14) The shout for handball against Grealish from a Palmer free-kick was a strange one. It felt spiritually far more like a penalty than many of those given recently, with the Manchester City forward’s arm away from his body and deflecting the ball as he brought it back in. But it was not given and going by the inaccessible, vague and subjective laws set, it could be shoved awkwardly into a drawer labelled ‘right decision’ as the debate disappeared into the ether.

The best bit, though, was Manchester City being given the green light to take the subsequent goal kick once the requisite checks had been made to see whether an obvious Grealish touch was enough of an infringement. They could pore over the replays but not overrule Michael Oliver and his team somehow not spotting it should have been a corner – which Chelsea would obviously have wasted anyway.

 

15) Bernardo Silva getting the goal was satisfying, considering the sheer depravity of his penalty against Real in midweek. He was similarly subdued but made the difference in the pivotal moment on this occasion.

Perhaps no player was as impacted by that crushing midweek disappointment. “I don’t understand how we survived,” said Guardiola post-match and it was a fair point; the mental strength and physical durability required to make it through was unimaginable.

But as understandable as some aspects of his complaints about the schedule were, it is hard to take them in any way seriously for as long as these elite teams view such problems only through the prism of their own perceived injustice.

Guardiola wondered why the game couldn’t be played on the Sunday with Coventry facing Manchester United on the Saturday, but Chelsea play Arsenal next Tuesday and might justifiably make the same point about their own rest.

The Gunners beat Wolves on Saturday, having played in the Champions League like Manchester City on Wednesday, but in Munich as opposed to at home. And Arsenal had played the previous Sunday, while Guardiola’s side were in action the prior Saturday.

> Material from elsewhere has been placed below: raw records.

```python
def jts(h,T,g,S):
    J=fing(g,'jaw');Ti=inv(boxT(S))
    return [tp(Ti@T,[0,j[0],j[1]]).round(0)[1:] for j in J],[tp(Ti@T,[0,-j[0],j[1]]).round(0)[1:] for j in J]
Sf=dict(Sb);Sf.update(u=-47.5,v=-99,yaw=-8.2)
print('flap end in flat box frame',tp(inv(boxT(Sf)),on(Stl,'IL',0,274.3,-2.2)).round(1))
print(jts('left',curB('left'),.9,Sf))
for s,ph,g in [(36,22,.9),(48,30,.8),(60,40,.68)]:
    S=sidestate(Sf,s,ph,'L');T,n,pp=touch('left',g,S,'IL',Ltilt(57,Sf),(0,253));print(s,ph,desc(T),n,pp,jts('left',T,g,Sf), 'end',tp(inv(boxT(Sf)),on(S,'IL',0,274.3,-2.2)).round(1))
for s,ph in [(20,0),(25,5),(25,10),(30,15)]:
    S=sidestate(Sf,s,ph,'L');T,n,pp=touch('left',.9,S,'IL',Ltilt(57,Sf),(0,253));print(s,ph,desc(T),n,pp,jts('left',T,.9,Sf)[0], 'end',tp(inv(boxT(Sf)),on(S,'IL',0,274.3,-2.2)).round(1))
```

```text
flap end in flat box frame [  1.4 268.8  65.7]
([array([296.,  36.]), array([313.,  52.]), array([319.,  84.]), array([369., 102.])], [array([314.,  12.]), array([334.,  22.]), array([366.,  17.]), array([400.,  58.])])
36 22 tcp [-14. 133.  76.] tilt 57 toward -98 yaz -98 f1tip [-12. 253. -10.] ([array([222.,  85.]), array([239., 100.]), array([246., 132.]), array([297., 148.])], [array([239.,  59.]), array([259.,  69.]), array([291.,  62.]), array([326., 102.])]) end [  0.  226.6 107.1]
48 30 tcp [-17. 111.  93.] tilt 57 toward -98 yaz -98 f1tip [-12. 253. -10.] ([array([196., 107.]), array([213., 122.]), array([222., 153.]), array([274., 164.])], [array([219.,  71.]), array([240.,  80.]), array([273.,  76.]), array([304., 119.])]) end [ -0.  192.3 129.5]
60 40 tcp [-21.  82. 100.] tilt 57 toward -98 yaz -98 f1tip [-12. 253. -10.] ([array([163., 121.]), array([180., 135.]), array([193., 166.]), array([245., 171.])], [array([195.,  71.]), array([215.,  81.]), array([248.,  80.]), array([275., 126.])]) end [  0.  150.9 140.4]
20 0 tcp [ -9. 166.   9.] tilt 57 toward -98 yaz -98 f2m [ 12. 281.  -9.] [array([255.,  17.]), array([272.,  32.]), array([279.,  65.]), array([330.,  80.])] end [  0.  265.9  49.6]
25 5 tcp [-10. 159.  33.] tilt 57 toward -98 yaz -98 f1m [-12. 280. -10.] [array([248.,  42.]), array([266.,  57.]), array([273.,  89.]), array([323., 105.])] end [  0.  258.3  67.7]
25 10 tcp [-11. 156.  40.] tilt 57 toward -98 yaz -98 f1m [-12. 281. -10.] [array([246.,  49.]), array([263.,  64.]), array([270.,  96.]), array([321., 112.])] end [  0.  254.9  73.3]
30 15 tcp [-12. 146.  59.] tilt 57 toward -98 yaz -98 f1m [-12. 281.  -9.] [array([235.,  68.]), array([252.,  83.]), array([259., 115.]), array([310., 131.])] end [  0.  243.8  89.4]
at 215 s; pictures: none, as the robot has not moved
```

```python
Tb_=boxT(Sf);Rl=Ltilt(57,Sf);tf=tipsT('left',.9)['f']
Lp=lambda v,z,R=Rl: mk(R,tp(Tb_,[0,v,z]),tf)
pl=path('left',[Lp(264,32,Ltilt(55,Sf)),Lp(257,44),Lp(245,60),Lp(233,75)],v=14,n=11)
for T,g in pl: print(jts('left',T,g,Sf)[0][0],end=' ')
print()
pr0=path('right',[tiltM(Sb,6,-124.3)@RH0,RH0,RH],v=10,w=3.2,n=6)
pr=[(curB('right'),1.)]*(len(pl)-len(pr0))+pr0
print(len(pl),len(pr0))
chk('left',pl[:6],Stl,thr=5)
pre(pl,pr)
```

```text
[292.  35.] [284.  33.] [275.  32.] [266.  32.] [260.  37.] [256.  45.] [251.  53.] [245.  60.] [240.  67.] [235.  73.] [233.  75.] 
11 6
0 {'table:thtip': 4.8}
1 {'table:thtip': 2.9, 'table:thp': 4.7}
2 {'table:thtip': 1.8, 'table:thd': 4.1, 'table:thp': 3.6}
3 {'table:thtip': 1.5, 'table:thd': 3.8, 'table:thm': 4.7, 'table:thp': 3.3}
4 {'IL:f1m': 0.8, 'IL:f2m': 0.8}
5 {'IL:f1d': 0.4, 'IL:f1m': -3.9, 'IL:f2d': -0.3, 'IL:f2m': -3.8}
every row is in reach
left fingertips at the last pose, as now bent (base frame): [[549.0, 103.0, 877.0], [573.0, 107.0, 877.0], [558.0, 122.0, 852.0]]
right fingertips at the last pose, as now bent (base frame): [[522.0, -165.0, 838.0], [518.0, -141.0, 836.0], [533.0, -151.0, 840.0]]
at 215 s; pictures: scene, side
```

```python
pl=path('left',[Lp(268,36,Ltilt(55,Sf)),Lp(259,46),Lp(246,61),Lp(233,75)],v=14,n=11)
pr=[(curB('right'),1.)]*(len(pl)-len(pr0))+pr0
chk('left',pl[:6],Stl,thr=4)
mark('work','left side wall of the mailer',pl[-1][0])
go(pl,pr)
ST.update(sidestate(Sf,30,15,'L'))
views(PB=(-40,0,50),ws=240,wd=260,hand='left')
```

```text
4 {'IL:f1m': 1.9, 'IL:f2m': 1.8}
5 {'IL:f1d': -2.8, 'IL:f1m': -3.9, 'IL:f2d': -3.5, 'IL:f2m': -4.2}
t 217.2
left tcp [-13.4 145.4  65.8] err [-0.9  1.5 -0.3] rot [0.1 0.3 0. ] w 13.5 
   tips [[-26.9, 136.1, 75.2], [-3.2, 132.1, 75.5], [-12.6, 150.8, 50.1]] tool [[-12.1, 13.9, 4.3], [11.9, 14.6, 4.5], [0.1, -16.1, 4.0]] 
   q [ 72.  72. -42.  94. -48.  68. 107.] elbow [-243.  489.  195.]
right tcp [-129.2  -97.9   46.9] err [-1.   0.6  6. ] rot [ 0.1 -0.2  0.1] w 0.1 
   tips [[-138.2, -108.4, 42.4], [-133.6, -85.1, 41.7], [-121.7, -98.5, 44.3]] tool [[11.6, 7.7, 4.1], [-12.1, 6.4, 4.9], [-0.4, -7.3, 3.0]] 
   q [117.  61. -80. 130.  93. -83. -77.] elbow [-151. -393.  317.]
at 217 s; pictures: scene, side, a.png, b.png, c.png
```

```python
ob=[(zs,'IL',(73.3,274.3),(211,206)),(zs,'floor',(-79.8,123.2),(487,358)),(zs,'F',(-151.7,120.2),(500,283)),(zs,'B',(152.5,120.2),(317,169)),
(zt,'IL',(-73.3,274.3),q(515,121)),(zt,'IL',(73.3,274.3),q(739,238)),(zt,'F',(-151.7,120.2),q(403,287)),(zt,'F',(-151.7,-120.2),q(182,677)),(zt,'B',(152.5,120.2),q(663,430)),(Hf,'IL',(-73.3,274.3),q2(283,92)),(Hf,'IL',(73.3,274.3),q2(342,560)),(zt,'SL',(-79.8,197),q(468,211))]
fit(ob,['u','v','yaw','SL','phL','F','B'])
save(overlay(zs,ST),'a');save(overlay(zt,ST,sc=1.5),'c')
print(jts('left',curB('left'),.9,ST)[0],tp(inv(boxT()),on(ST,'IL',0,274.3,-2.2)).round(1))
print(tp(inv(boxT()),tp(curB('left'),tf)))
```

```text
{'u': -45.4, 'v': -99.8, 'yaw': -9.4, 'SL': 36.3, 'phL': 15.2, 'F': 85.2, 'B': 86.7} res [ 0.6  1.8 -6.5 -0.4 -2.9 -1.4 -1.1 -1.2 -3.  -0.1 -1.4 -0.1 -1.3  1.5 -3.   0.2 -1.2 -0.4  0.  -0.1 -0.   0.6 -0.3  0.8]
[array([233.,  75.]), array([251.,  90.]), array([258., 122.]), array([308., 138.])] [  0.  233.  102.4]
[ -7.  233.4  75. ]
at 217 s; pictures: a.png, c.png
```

Arsenal play next Tuesday; Manchester City play next Thursday. Guardiola’s point would be so much more powerful if he cited Arsenal’s fixture congestion too.

If player welfare truly is the focus of the arguments managers and teams put forward, then it must be players of all teams rather than just their own. Until then, it just comes across as pure self-interest.

 

16) He did well for the goal but De Bruyne getting the Jenas nod of approval as man of the match was hilarious. All four of his shots were off-target, no player was dispossessed more often and aside from the cross which would not have found a teammate but for the deflection off Djordje Petrovic’s foot, he created no chances. The Belgian looked absolutely exhausted throughout.

“I’ve never seen De Bruyne put in as many tackles in as he has today,” was the co-commentator’s justification. One. He made one.